O ministério da Fazenda está trilhando um caminho similar ao da velha fórmula de atração das montadoras de automóveis. Esse é o caminho? Vamos apostar em atrair big techs nesse momento em que países estão concentrando esforços em interiorizar partes estratégicas do desenvolvimento de tecnologias como a IA. Qual a nossa política para os chips e para as placas de alto desempenho, indispensáveis ao treinamento de modelos e a realização de tarefas de inferência da IA? O modelo de desenvolvimento pela atração de empresas que extraem dados da nossa população, concentram estruturas de processamento e remetem os lucros dessa operação para suas matrizes foi nomeado pelo pesquisador sul-africano Michael Kwet de colonialismo digital.

Além de tudo isso, a proposta de fortalecer data centers das big techs, em vez de criar outros arranjos – como por exemplo, com os países do BRICS – desconsidera o cenário geopolítico e a questão de segurança em uma conjuntura abalada por Donald Trump.

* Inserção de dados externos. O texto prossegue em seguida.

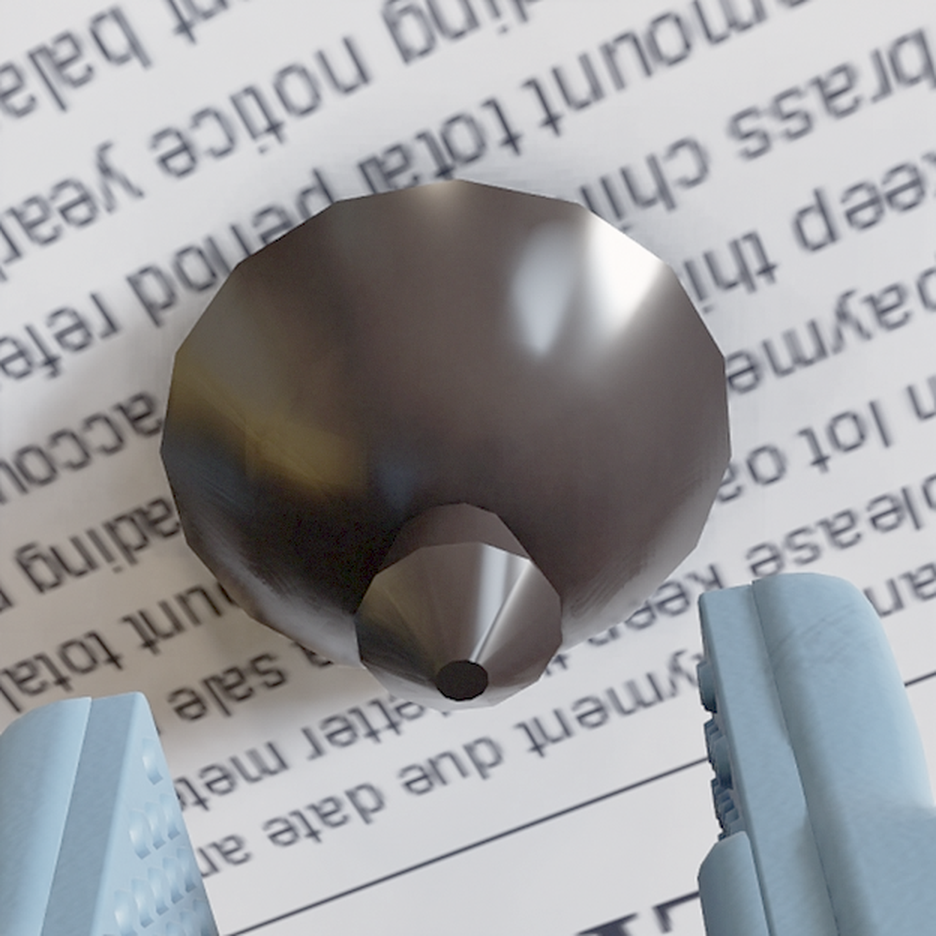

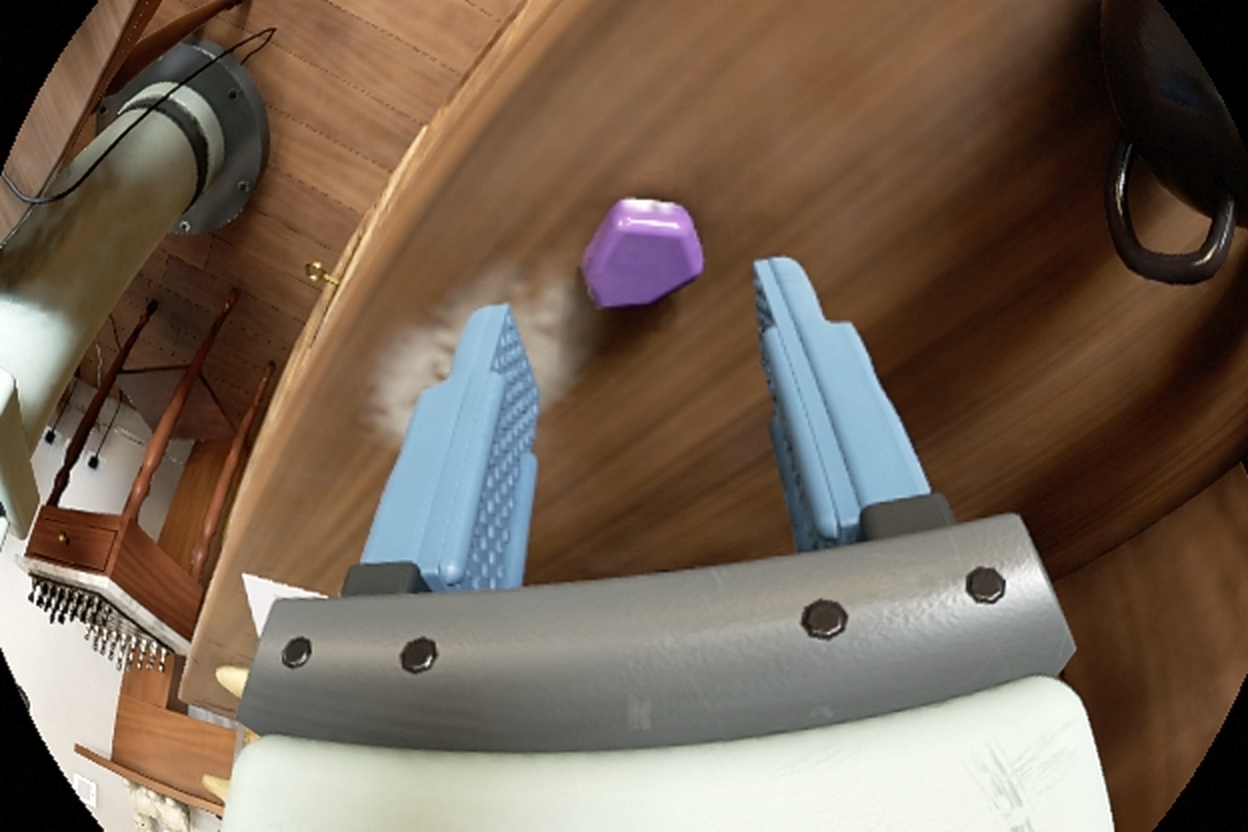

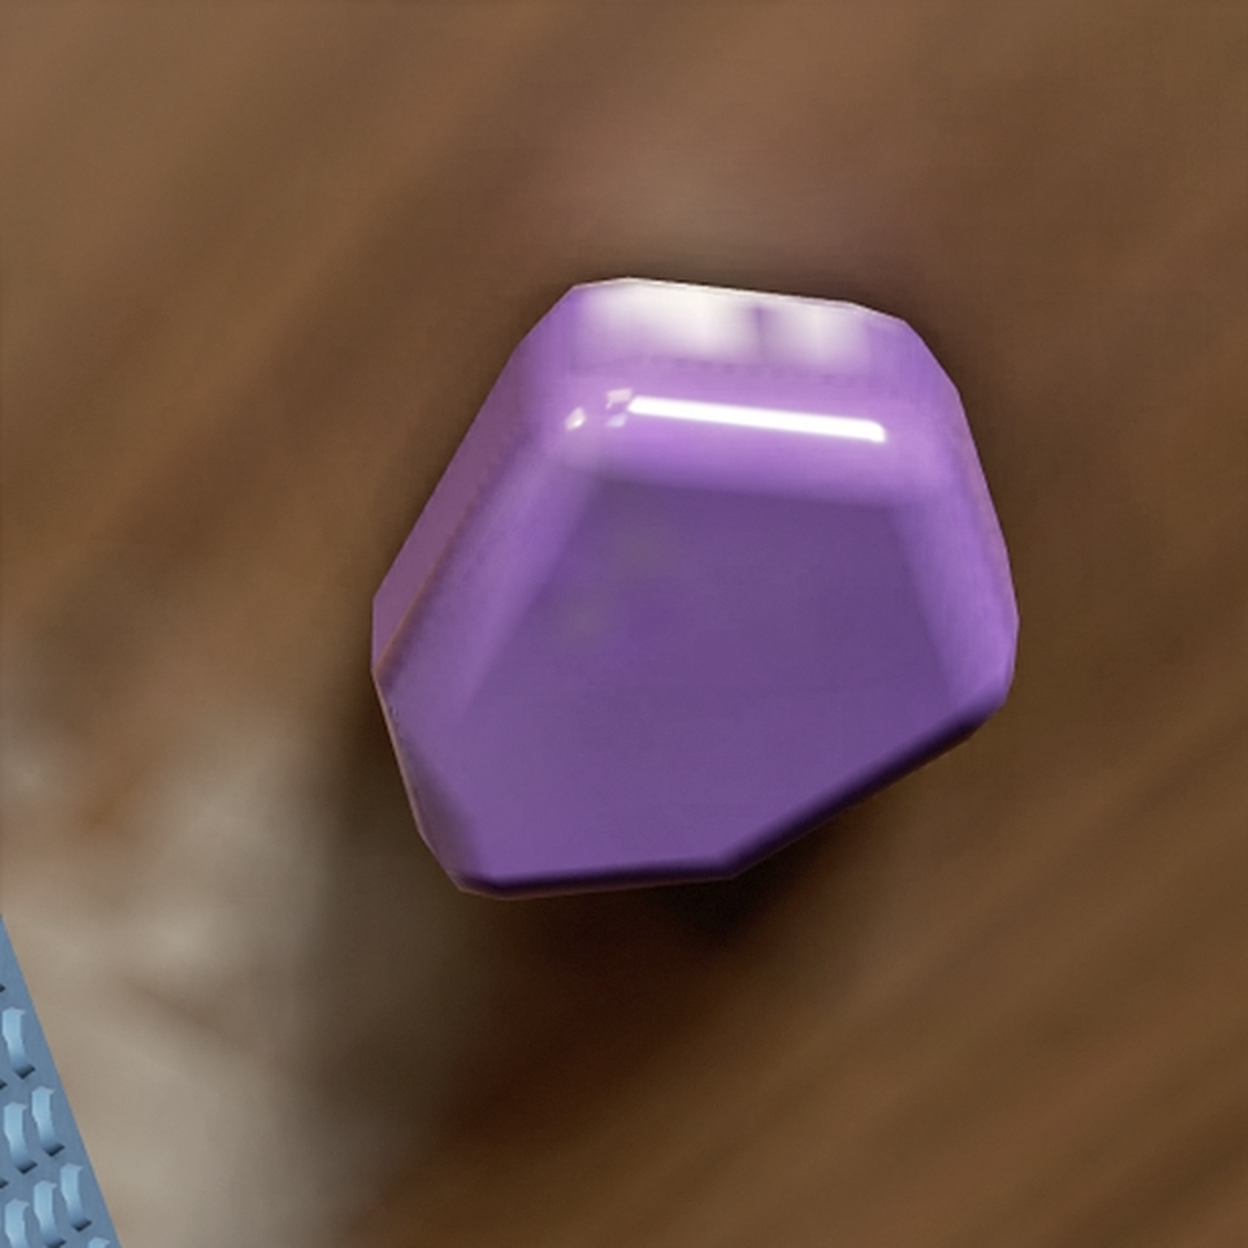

Será que o governo brasileiro desconhece o Cloud Act? Essa lei aprovada pelos EUA em 2018, estabelece que empresas norte-americanas devem fornecer dados sob sua posse, custódia ou controle, mesmo que esses dados estejam armazenados fora dos Estados Unidos. Junto com a CALEA (Communications Assistance for Law Enforcement Act) e o Patriot Act, os Estados Unidos praticam a jurisdição extraterritorial. Ou seja: as empresas dos EUA (como Microsoft, Google, Amazon, Meta etc.) devem cumprir ordens judiciais norte-americanas, independentemente de onde os dados estejam fisicamente armazenados. Esquecemos do que Edward Snowden nos mostrou em 2013?

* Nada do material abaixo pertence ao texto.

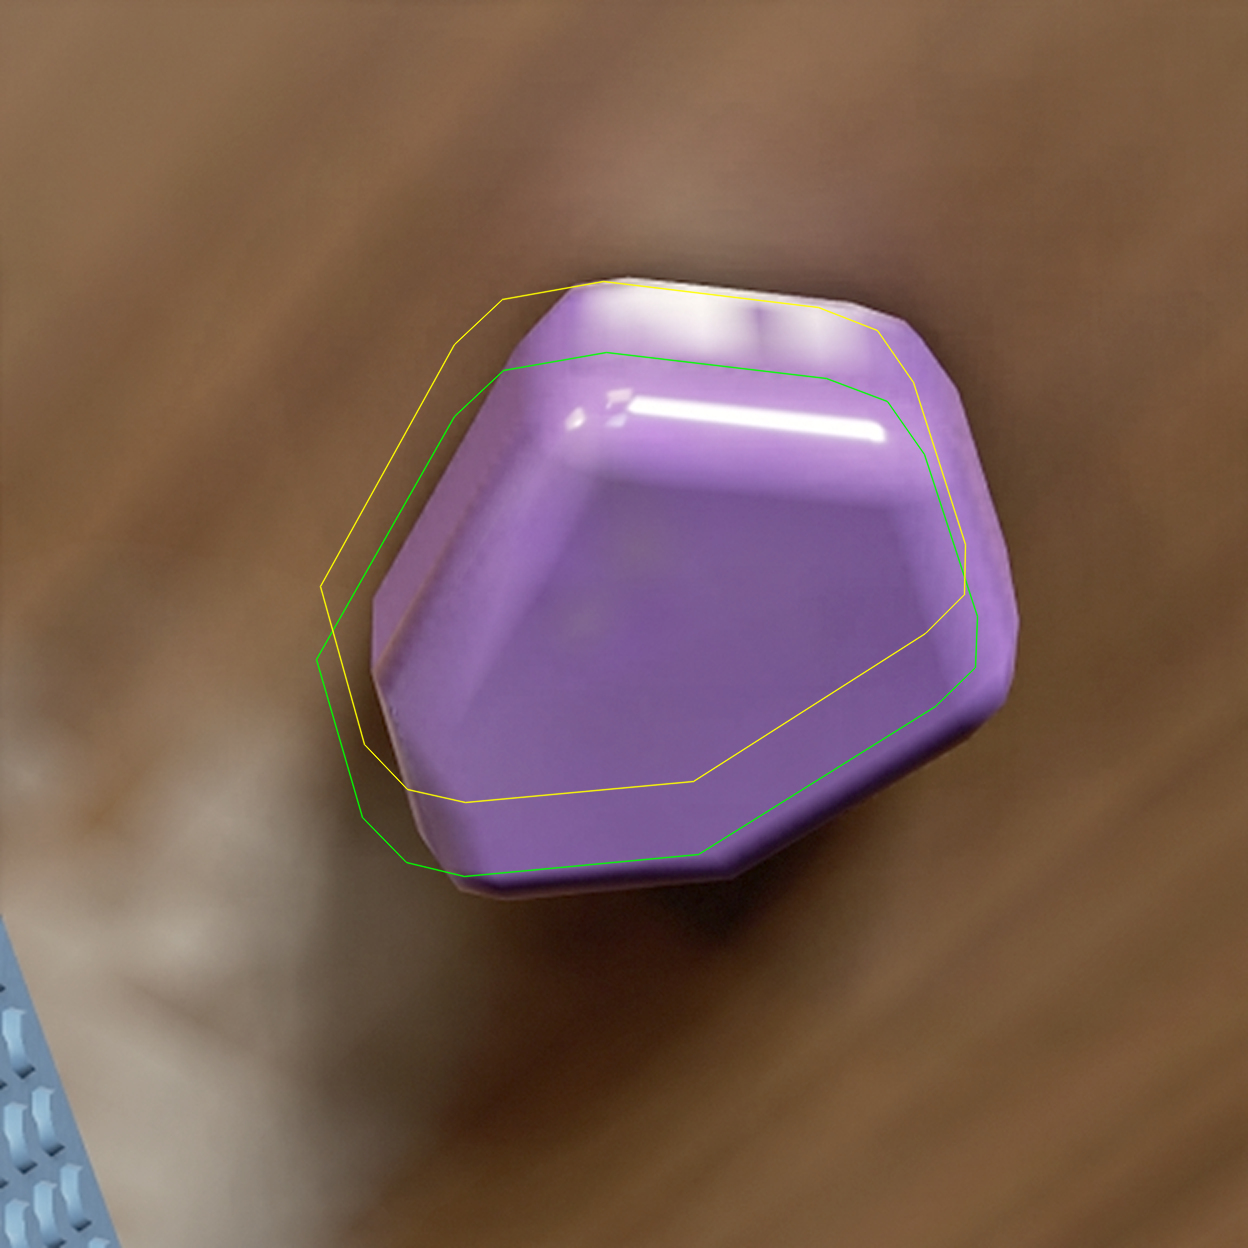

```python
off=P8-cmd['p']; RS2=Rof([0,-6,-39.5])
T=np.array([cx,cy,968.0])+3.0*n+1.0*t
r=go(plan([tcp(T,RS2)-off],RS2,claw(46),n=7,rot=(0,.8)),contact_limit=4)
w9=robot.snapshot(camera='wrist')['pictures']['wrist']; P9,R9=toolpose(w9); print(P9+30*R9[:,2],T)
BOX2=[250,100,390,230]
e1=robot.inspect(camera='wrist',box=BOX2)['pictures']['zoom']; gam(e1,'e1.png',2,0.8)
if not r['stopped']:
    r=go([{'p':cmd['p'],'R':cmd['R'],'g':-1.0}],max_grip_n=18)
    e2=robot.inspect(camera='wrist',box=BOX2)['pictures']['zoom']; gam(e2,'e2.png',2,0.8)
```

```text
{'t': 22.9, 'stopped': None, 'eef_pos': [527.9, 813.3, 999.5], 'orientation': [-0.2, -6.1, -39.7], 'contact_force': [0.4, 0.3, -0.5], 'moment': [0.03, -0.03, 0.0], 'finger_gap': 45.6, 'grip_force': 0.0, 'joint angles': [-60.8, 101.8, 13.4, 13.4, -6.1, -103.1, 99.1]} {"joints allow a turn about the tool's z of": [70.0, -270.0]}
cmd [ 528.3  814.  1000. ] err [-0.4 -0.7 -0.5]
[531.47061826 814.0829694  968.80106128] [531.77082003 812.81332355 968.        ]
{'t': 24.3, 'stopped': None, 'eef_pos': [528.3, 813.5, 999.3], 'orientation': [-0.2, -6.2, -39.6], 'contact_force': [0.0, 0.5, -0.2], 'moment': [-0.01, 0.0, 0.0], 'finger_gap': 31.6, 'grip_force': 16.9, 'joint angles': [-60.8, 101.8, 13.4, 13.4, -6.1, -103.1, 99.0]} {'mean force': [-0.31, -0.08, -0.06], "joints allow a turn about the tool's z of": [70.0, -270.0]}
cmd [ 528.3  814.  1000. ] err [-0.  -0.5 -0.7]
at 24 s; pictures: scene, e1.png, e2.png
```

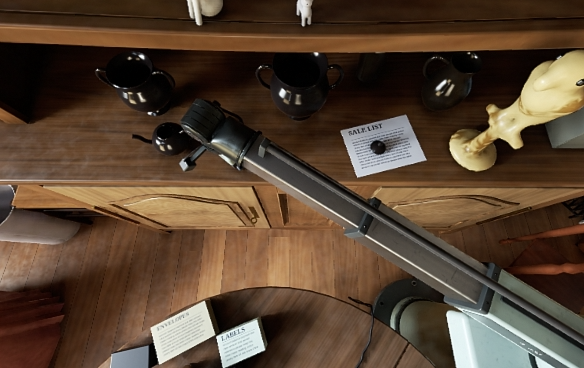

O fato é que o aparato legal e os dispositivos técnicos utilizados pelas agências de segurança e inteligência dos Estados Unidos garantem que as big techs forneçam dados armazenados em servidores no exterior. Além disso, essas empresas possuem condições de bloquear, remover ou transferir dados mesmo em servidores localizados em outros países, dependendo da decisão judicial. Isso já bastaria para considerar inadequado e perigoso o governo brasileiro hospedar dados de seus ministérios e suas empresas nas nuvens das big techs, mesmo que suas estruturas estejam fisicamente localizadas no país. Diante das pressões de vários países, principalmente da União Europeia, as big techs lançaram um produto para continuar extraindo e controlando os dados de países tecnodependentes chamado “Sovereign Cloud”, ou seja, nuvem soberana. Um eufemismo comercial.

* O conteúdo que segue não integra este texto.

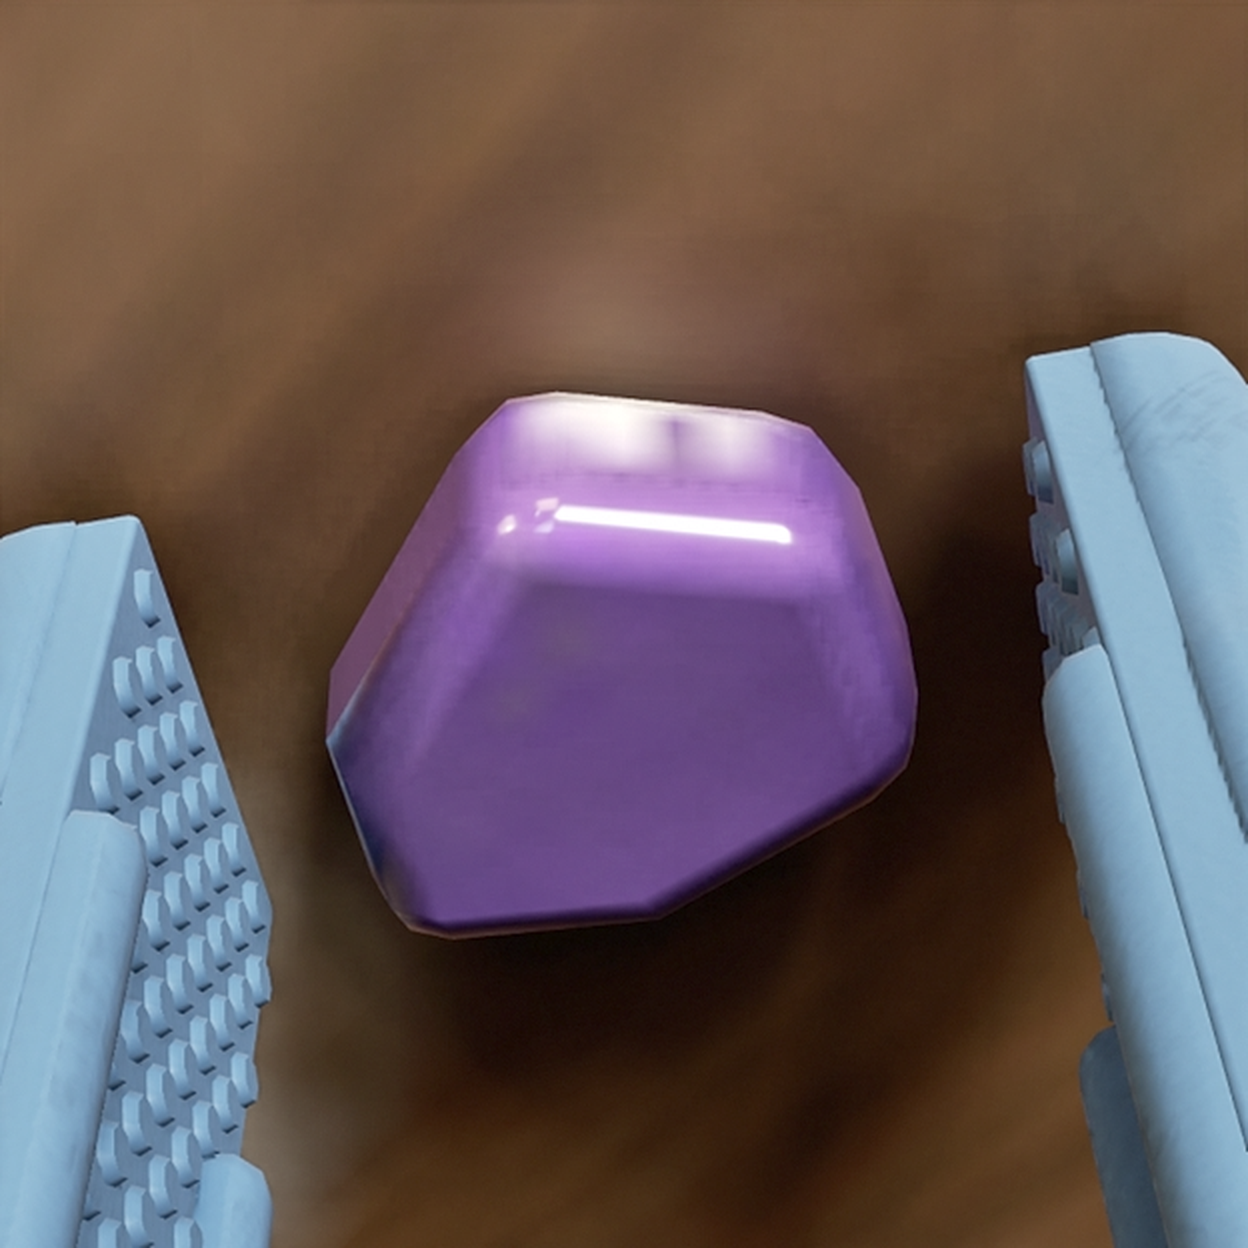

Essa proposta do ministro Fernando Haddad permite discutir a ausência de uma plano que incorpore a tecnologia ao centro das decisões da política econômica do governo. Todavia, seria importante observar que podemos buscar soberania, autonomia e governança nacional das tecnologias. Temos possibilidades de construir alianças estratégicas principalmente com os BRICS. Mas, sem um plano tecnológico nacional não deixaremos nossa condição de dependência tecnológica aguda.